I’ve been working with some high school students, teaching them creative writing. They’ve written poems, a short story, and now they are working on some non-fiction. The exercise I’ve adopted from a colleague has them writing about their greatest fear and their happiest or most meaningful moment. I’ve adapted it somewhat so that they must include elements of a narrative. They are working more on it today, and I wanted to give them an example of how their real life can be told and still be story-like. So I wrote about a fear I have and I’m sharing it below (I’ve written about this on my blog before, so some of it may sound familiar).
I don’t know the man who is my birth father. I’ve met him, I’ve been told, but only when I was a baby and so, I have no tangible memory of it. I’ve over thirty years old and today I still fear what might happen if I were to track him down and meet him. Mostly, I fear that he wouldn’t want to know me, wouldn’t care to see me, and would reject me all over again like he did before.
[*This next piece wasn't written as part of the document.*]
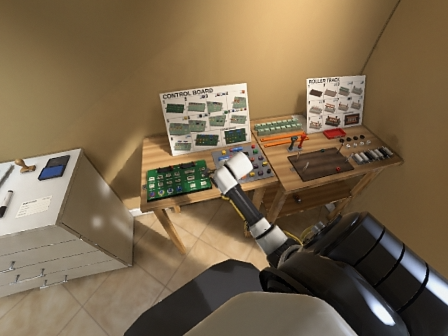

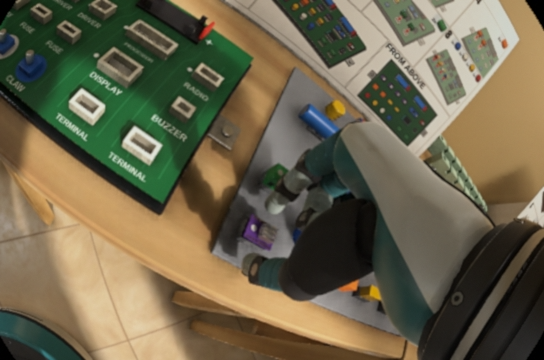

I remember when I was about eleven years old we were sorting through pictures on the floor of the spare bedroom. These weren’t your average number of pictures, found in a shoe box or a few envelopes from the photo lab. Hundreds and hundreds of pictures were piled into a large cardboard box, about a foot and half wide and tall and two feet deep. There were a lot of pictures. There were five of us sitting on the thick carpet around this box—my mom, me, my friend from down the street, her older sister, and a girl from across the street who was my step-brother’s age (three years older than me). We were a group of girls and women having fun, laughing at the silly photos of my family. One photo was of my step-brother and I dressed in my grandmother’s old clothes. We both had on dresses that hung like tents from our 4 and 7-year-old bodies. We had on huge brimmed hats, and pearls and beige leather purses. He and I looked like Halloween gone awry. My step-dad never liked that picture, I assume because he didn’t like to see his young son dressed in drag.
So, there we were, all of us girls, giggling at the photos and talking and having a good time. I picked up a photo of a man and it struck me that I had to know who this person was in the photo. I asked my mom, “Who is this?” But she ignored me as everyone kept looking through the pile. “Mom, who is this?” I asked again. My mom looked up at in that certain way that said we will talk about this later. It was an unspoken command that I was out-of-bounds, even though I didn’t know why or how I could be.
Later when we were alone, my mother explained that the photo was of my natural father. She had told me at a younger age, around six, when I was confused by the fact that I had a different last name at the doctor’s office than the one I used at school. The doctor’s office knew me by my birth name, by the last name of my natural father. Everyone else knew me by my step-father’s name. At age eleven, I didn’t remember that conversation at all. And so my mom briefly explained it all to me again.
I never talked to my mom about why things happened as they did—why my birth father chose to stay away and never know me. But it was one of those things that as a child I could only rationalize as something wrong with me. I wasn’t good enough. I was the reason he left. He didn’t want me. To this day, some of that lingers, these thoughts that I was abandoned because I wasn’t good enough. They linger even though I know that it probably had more to do with other things. Perhaps it was his fear of my step-dad, who can be rather intimidating. Perhaps it had more to do with the complication of feelings he had or lacked for my mother. Perhaps it had to do with the fact that he already had a daughter who was being torn away from him in a nasty divorce. This last idea is something I learned a few years ago from my mom’s long-time friend, who knew them both way back then.
But the fear of rejection lingers. I fear that someday I’ll find him, show up at his door, and say, “Hi, I’m your daughter.” And he’ll be standing there, unwelcoming. It may be fear in his eyes that I have come, or maybe just that cold, dead look of apathy. Either way, my own fear has kept me from seeking him out. Some days I wish I could meet him easily. I wish he would find me, and tell me that he has thought about me all these years like I’ve thought about him. I often wish it could be that easy, but somehow I know it won’t be. If I ever want to know my birth father, I know I’m going to have to face up to my fear.